"My heart aches for the people I've seen," Mitt Romney said, on the second day of his Ohio bus tour. He's now telling stories of economic hardship among the people he's met.
Up until now, Romney's stories on the campaign trail have been about business successes -- people who started businesses in garages and grew their companies into global giants, entrepreneurs who succeeded because of grit and determination, millionaires who began poor. Horatio Alger updated.
Curiously absent from these narratives have been the stories of ordinary Americans caught in an economy over which they have no control. That is, most of us.
At least until now.
"I was yesterday with a woman who was emotional," Romney recounts, "and she said, "Look, I've been out of work since May.' She was in her 50s. She said, "I don't see any prospects. Can you help me?'"
Could it be Romney is finally getting the message that many Americans need help through no fault of their own?
"There are so many people in our country that are hurting right now," Romney says. "I want to help them."
Later in the day, Romney told NBC that because of his efforts as governor of Massachusetts, "one hundred percent of the kids in our state had health insurance. I don't think there's anything that shows more empathy and care about the people of this country than that kind of record."
But the repackaging of Mitt as a compassionate conservative won't work. The good citizens of Ohio -- as elsewhere -- have reason to be skeptical.
This is, after all, the same Mitt Romney who told his backers in Boca Raton that 47 percent of Americans are dependent on government and unwilling to take care of themselves.

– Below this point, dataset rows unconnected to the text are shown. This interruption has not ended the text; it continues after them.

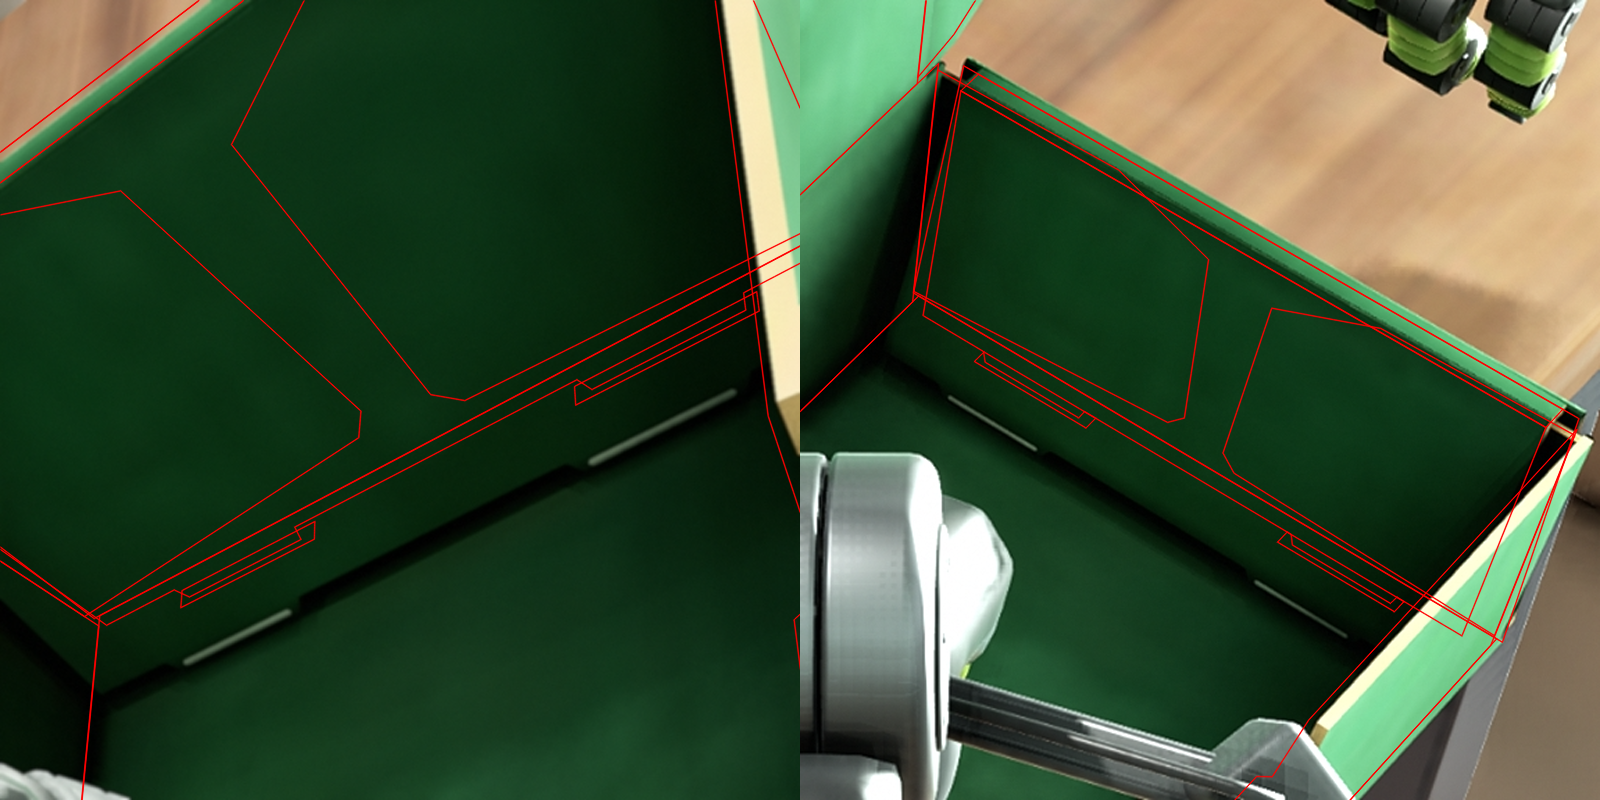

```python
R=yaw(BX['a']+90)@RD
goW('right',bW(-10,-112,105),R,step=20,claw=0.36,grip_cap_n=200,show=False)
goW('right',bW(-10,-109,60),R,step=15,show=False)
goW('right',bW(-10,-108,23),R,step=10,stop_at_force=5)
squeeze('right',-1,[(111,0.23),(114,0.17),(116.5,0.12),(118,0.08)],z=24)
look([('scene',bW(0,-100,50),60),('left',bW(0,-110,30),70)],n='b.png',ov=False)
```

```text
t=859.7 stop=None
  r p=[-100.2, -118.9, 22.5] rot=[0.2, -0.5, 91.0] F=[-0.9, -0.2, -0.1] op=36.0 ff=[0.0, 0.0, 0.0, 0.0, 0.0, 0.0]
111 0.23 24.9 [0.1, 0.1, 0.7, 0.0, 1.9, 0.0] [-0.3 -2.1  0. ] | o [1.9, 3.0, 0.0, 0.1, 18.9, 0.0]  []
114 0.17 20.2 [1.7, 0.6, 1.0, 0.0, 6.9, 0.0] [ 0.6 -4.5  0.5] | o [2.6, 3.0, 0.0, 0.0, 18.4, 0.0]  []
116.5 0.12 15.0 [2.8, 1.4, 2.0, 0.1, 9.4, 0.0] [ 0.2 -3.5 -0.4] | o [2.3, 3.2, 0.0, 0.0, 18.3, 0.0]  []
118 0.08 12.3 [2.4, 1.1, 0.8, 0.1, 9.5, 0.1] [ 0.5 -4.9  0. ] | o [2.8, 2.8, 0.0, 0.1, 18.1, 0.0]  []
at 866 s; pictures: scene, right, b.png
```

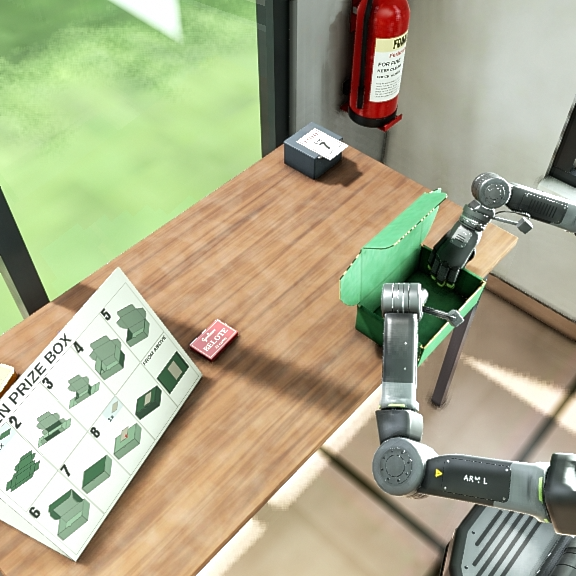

It's the same Romney who was against bailing out GM and Chrysler. One in eight jobs in Ohio is dependent on the automobile industry. Had GM and Chrysler gone under, unemployment in Ohio would be closer to the national average of 8.1 percent than the 7.2 percent it is today.
This is the same Romney who has been against extending unemployment benefits. Or providing food stamps or housing benefits for families that have fallen into poverty. Or medical benefits. To the contrary, Romney wants to repeal Obamacare, turn Medicare into vouchers, and turn Medicaid over to cash-starved states.
This is the same Mitt Romney who doesn't worry that Wall Street financiers -- including his own Bain Capital -- have put so much pressure on companies for short-term profits that they're still laying off workers and reluctant to take on any more.
And the same Mitt who doesn't want government to spend money repairing our crumbling infrastructure, rebuilding our schools, or rehiring police and firefighters and teachers.
Romney says he feels their pain but his policy prescriptions would create more pain.